Achievement Could Improve Understanding of Superconductivity
The images above show the creation of ultracold molecules during the JILA experiments. Left -- A rainbow color scale indicates the numbers of ultracold gaseous potassium (K40) atoms in the vacuum chamber in two different fermion states. White areas have the most atoms, blue areas have the fewest.
Center --After a carefully tuned magnetic field is scanned over the chamber, 50 percent of the atoms "disappear." About half the atoms pair up into loosely bound molecules and are now bosons with different states not detected by the experimental set up.
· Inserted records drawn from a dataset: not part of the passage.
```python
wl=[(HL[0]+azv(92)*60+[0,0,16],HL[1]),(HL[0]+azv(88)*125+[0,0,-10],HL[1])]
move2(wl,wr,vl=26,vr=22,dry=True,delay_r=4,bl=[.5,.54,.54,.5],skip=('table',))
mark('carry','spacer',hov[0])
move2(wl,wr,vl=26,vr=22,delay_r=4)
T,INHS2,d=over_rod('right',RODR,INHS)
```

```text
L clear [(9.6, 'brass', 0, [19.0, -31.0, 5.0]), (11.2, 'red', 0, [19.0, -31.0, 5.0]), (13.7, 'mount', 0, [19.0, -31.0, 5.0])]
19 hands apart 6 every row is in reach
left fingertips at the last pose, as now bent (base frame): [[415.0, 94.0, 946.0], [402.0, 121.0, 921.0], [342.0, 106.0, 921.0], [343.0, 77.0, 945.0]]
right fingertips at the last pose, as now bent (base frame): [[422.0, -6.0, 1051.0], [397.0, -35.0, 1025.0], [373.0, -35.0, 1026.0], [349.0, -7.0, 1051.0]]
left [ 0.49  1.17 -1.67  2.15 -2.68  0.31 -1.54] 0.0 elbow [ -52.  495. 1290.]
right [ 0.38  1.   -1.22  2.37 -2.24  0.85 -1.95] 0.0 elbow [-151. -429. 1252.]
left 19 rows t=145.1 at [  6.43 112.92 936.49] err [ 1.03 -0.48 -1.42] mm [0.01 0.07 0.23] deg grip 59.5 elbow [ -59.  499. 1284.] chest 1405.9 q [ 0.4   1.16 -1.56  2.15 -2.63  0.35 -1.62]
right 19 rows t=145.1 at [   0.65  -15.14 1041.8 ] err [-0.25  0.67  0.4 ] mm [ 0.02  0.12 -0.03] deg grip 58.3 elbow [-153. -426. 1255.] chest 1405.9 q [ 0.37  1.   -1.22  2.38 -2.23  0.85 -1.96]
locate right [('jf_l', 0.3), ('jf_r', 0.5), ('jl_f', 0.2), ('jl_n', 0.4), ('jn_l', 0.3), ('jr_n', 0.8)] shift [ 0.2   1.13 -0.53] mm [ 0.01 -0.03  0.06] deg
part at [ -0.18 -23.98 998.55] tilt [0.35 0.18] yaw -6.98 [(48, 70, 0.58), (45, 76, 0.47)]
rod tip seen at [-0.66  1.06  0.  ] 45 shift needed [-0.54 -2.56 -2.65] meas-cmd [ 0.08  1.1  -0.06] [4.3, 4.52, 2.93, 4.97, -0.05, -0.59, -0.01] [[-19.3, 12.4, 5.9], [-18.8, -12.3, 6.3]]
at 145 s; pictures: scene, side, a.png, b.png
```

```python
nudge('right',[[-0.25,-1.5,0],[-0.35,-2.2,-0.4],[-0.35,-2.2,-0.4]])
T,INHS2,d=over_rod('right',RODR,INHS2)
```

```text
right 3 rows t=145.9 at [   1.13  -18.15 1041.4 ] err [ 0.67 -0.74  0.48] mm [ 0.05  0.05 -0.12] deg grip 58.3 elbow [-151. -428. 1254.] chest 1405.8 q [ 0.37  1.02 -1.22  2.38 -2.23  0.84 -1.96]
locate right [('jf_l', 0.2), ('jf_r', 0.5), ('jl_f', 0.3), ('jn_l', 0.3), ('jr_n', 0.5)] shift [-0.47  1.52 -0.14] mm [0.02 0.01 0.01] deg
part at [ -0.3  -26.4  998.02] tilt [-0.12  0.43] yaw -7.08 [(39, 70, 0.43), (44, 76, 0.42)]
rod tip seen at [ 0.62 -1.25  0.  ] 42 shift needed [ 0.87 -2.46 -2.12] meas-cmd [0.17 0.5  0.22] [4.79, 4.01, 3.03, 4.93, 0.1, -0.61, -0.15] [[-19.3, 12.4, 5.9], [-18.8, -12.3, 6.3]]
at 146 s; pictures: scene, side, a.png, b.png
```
Right--A low-energy radio wave is directed at the chamber. The molecular bonds are broken and the atoms reappear in a third fermion state (fuzzy blue area in center of image).
A team of researchers at JILA, a joint institute of the Commerce Department’s National Institute of Standards and Technology (NIST) and the University of Colorado at Boulder, has done the physics equivalent of efficiently turning yin into yang. They changed individual potassium atoms belonging to a class of particles called fermions into molecules that are part of a fundamentally different class of particles known as bosons. Though the transformation lasts only a millisecond, the implications may be long lasting.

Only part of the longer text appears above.